Vale, pues espero a que terminéis y luego sigo yo con lo mío -dijo la chica.

Perfecto, -pensé yo. Tú no me molestas y yo no te molesto.

Así que me dediqué a hacer el chorras, a sacar fotos y a dejarme seducir por el calor y las reminiscencias del western.

Camino de Bitch Hill.

Camino de Bitch Hill.

La curiosidad pudo más que mi prudencia, siempre es así, así que, disimulando y buscando el mejor encuadre avancé unos metros hasta tener a la vista lo que ocurría detrás del edificio, donde estaba la chica y otras tres personas. Y lo vi.

Por el rabillo del ojo vi lo que estaba ocurriendo allí. Una rubia teñida, entrada en carnes y en edad, se ponía un albornoz transparente de color rosa mientras, en silenciosa resignación, un tanga a juego se perdía desesperadamente entre sus glúteos. A su lado, una chica delgada yacía en el suelo. Sus pechos apuntaban al cielo y su cara de aburrimiento parecía implorar porque llegase pronto la hora de comer.

Me acerqué al grupo y la chica que nos recibió al llegar vino a interceptarme. Con ella venía el cámara, un joven de aspecto musculoso que parecía un bailarín de capoeira.

Ahora ya sé  por qué no querías que nos acercásemos. –dije con mi mejor sonrisa– Estáis grabando una peli.

Sí -contestó el bailarín. Pero es una peli porno.

Cómo si yo no me hubiese dado cuenta! Tarde, si, pero me di cuenta. Juan, que se mantenía en un discreto segundo plano, no abría la boca. O no la abrió hasta que a la chica se le ocurrió decir que, cada vez que se ponían a grabar al aire libre, aparecía algún mirón.
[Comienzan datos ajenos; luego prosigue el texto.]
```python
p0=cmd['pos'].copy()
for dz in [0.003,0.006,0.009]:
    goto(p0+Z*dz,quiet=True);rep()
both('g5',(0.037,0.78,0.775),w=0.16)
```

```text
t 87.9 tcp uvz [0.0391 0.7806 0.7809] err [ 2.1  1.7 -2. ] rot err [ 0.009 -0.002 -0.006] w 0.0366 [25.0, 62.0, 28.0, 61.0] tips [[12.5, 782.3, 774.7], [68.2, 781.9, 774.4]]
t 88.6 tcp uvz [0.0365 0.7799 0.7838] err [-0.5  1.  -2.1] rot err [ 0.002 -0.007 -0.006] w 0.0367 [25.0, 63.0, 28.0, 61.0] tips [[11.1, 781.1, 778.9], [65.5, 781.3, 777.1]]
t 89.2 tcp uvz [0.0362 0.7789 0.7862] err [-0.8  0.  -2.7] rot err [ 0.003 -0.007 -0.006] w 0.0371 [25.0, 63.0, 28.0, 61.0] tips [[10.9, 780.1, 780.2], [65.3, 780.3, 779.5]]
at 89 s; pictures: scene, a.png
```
Entonces Juan, apretando los puños dijo “Me cago en Dios!, Vámonos de aquí!”. Lo miré con los ojos muy abiertos como diciendo “qué te pasa, tío… tranqui…” pero no obtuve más que otro exabrupto por respuesta y más apremio para irnos.

A mí todo aquello me parecía bastante surrealista; Juan mentando santos, la productora creyendo que estábamos allí para ver a sus “niñas” mientras follaban, el de la capoeira en actitud de parsimoniosa espera, dos lúbricas actrices porno al lado… ¿Acaso se podía pedir más aventura?

Cuando Juan apretó los dientes y comenzó a murmurar que a él nadie le llamaba mirón y que si quería ver a una tía buena en pelotas sólo tenía que quedarse en casa, ya vi que estaba llegando el momento de irnos.

Aún siguió murmurando, cagándose en Dios y llamando zorra hija de puta a la directora de la película.

Se ve que no le va el buen cine.

La directora de cine y el bailarín de capoeira.

La directora de cine y el bailarín de capoeira. El «escenario» y las niñas estaban detrás.